Tuesday, August 07, 2012

Therapeutic Massage for Fibro Relief

My physician has prescribed therapeutic massage (TM) for pain and stress relief for my fibro.  While TM isn’t covered by my regular health insurance, thankfully I get can reimbursed through my health care spending account.  Therapeutic massage has been helpful for easing my pain and stiffness symptoms. 

It is important to that you select your massage therapist carefully. It’s not a good idea to just browse the Yellow Pages. Use state licensing websites or national certification web sites to search for a certified therapist in your area. A helpful website is www.NCBTMB.com, where you can locate a Nationally Certified Massage Therapist in your zip code. Once you have identified a therapist, call for an interview. Ask for credentials and extent of experience working with fibromyalgia patients. Remember, although massage is very beneficial, it can be a painful experience for a fibromyalgia patient if not properly performed.

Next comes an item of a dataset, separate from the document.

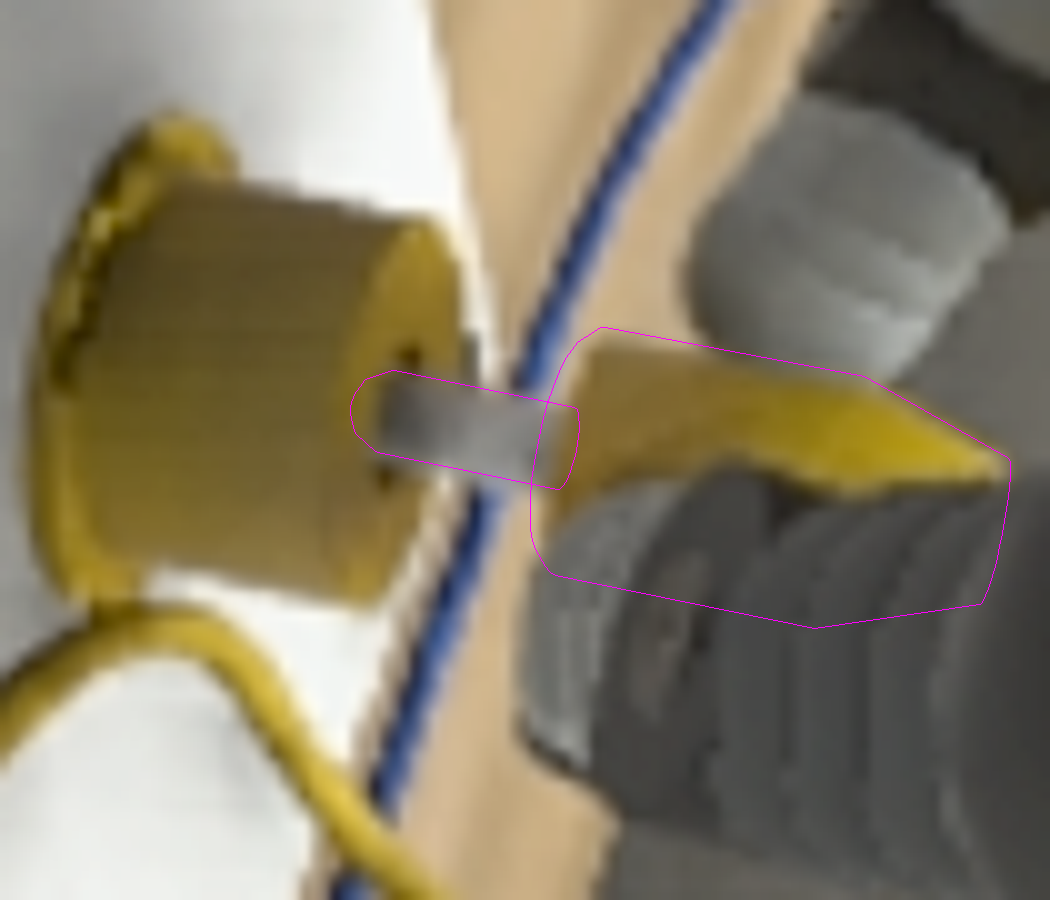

A first-rate MT will understand your daily and seasonal fibro changes. For example, when the summer begins I sometimes experience an increase in tender-point pain. Maybe associated with air conditioning and artificially cold environments. Sometimes when a storm front goes through, I often have upper neck pain and migraines. In winter, I could have a "fibro flares," meaning general fatigue, and overall flu-like pain with mild depression. Generally, a good therapeutic massage will help to decrease these symptoms.

Your goal in getting massage therapy is mainly pain relief and mobility improvement. You need to keep your MT informed during your massage of what is hurting, if their technique is causing pain, etc.  I find that varied type of massage works best (but I stay away from some intense types such as deep tissue massage). This combines trigger point therapy and myofacial release techniques with relaxation techniques—in other words, long soothing strokes with mild rocking; then when (and IF) the muscles are warm, a deeper pressure with deeper friction strokes over the knots to break down the fibers, release the toxins, and reduce the pain they create.   I only allow this is I can tolerate the pressure/pain.

In studies regarding the benefits of massage therapy, it was concluded that MT provides: increased serotonin levels, decreased circulating stress hormones, decreased levels of substance P (basically a pain messenger), decreased tender point pain, improved sleep patterns, and improved overall sense of well-being.

I vary the number of times each month that I visit my MT based my symptoms and the time of year.  I go more often in the winter than in the summer and more often when I am having a fibro flare up.  My usual schedule is twice a month, but I will increase it to every week for a short period when I need it (I wish I had the finances available to go every week all the time!).  It can be costly but the benefits have been well worth it. Hopefully, you will get some benefit from it too!